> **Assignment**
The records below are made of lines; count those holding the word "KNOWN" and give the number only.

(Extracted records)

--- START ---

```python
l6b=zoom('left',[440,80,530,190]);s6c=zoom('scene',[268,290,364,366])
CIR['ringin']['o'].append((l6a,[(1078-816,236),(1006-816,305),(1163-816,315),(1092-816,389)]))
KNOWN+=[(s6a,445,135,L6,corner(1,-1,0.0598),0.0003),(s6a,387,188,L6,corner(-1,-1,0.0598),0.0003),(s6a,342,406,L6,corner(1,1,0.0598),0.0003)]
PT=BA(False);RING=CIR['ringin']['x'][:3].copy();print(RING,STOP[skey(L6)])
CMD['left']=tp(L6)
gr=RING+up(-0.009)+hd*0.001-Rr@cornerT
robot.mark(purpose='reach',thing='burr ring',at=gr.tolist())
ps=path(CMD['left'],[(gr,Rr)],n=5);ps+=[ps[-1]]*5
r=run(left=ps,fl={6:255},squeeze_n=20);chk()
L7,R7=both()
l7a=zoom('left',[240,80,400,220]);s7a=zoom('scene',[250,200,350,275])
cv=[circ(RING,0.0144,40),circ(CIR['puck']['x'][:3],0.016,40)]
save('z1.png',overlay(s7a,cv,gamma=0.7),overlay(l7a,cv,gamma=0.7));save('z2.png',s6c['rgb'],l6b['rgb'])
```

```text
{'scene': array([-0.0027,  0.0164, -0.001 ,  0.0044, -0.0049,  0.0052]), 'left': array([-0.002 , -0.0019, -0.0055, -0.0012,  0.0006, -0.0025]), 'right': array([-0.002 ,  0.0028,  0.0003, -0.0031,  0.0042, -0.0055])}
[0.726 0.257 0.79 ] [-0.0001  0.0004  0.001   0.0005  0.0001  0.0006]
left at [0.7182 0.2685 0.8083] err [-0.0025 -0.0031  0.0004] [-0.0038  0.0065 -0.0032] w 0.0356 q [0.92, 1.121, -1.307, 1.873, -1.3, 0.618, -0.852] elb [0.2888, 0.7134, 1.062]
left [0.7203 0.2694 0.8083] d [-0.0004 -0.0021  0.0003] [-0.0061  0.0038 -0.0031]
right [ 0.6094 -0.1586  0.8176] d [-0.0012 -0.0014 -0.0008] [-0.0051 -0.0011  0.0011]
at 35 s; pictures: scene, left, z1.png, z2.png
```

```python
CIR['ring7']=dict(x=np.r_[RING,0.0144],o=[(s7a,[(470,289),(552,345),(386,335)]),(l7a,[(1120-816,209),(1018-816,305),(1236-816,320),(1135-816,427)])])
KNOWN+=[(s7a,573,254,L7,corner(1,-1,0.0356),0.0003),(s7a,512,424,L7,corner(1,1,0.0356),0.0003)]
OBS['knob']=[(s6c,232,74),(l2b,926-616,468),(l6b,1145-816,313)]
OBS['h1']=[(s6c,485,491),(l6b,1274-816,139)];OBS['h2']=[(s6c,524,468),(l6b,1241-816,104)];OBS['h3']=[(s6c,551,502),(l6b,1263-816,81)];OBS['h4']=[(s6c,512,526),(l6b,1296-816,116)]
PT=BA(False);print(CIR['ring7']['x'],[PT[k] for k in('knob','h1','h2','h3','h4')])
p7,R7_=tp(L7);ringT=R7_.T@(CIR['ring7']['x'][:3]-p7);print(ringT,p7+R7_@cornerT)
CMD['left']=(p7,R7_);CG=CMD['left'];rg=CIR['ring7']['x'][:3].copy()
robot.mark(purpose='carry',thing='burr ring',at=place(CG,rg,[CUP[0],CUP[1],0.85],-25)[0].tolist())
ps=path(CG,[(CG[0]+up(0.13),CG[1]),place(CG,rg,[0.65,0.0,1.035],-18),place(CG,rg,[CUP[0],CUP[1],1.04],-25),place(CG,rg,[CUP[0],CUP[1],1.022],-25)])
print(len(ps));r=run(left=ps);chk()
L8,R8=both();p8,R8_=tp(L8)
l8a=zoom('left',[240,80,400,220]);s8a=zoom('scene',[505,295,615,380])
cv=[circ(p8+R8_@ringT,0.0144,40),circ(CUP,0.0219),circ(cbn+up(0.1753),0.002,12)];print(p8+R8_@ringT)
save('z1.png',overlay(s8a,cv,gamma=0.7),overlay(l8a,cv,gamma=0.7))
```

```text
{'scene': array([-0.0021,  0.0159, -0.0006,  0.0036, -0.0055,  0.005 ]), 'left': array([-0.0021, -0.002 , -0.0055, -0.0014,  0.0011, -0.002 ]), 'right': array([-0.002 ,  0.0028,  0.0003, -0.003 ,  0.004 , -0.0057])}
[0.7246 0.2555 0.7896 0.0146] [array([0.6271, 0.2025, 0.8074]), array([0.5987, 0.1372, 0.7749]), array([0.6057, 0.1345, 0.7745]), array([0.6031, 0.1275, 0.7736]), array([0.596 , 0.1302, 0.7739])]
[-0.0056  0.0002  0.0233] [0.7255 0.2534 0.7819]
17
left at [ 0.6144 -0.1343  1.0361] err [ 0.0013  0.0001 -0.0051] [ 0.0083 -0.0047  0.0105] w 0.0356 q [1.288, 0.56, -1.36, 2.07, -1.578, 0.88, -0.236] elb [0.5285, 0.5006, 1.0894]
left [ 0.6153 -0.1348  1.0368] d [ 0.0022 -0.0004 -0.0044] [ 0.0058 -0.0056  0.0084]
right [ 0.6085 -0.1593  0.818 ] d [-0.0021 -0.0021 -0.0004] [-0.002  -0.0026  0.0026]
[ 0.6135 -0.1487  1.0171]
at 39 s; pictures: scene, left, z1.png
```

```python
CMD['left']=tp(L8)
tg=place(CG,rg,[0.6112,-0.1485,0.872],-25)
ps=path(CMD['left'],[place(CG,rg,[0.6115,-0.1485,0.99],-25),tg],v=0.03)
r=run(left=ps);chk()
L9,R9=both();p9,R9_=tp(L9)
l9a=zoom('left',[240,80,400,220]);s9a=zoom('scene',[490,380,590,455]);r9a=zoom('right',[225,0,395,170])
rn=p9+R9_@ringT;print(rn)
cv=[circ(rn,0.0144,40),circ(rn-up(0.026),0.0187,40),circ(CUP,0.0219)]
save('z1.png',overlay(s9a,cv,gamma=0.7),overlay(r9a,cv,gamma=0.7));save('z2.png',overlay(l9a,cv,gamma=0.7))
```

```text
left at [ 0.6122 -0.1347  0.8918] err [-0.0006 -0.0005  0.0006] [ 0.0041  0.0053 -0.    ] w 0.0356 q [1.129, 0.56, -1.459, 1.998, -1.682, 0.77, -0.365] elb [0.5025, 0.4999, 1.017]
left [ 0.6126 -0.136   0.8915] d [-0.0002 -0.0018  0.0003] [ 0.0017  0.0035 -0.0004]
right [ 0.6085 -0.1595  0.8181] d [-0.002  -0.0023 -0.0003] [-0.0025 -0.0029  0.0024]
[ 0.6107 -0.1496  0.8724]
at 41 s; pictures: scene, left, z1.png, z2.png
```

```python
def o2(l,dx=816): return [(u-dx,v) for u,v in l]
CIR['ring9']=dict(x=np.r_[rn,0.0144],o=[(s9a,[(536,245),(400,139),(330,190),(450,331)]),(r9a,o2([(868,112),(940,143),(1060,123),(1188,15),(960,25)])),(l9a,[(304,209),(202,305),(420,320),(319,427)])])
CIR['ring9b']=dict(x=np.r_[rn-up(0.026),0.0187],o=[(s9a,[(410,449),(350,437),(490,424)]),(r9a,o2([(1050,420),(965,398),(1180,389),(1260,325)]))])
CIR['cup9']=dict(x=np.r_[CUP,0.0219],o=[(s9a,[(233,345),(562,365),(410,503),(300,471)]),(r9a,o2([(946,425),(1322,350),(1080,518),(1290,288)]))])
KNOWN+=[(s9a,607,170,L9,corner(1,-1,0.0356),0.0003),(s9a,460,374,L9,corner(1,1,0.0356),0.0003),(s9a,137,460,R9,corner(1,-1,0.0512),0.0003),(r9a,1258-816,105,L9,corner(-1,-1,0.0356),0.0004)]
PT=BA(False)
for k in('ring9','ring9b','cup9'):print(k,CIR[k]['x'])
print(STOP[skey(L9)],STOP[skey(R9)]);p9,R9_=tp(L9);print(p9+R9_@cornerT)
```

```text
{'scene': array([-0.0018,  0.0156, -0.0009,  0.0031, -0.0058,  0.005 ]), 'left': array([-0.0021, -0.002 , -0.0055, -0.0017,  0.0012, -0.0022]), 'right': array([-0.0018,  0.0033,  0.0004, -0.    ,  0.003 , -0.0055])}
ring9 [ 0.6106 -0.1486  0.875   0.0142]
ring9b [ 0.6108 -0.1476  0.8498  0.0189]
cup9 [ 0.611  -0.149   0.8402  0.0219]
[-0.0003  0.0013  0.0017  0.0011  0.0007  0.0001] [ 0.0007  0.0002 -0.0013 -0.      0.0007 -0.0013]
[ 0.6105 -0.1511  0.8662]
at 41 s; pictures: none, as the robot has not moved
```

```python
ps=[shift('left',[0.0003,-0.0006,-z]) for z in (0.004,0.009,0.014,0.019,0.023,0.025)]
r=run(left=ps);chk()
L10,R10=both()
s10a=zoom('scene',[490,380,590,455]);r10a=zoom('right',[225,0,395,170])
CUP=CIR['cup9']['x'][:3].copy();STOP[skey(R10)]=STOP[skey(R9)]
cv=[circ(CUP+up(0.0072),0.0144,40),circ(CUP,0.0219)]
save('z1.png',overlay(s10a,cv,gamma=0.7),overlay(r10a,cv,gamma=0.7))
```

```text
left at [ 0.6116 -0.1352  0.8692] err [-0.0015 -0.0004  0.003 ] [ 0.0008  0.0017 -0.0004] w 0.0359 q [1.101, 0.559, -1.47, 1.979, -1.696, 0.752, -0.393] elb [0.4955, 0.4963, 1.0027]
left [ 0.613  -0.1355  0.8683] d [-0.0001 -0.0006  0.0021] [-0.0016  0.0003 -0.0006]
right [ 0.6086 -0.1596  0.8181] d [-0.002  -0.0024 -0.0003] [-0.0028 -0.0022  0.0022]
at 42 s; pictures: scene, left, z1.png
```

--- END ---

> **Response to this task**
3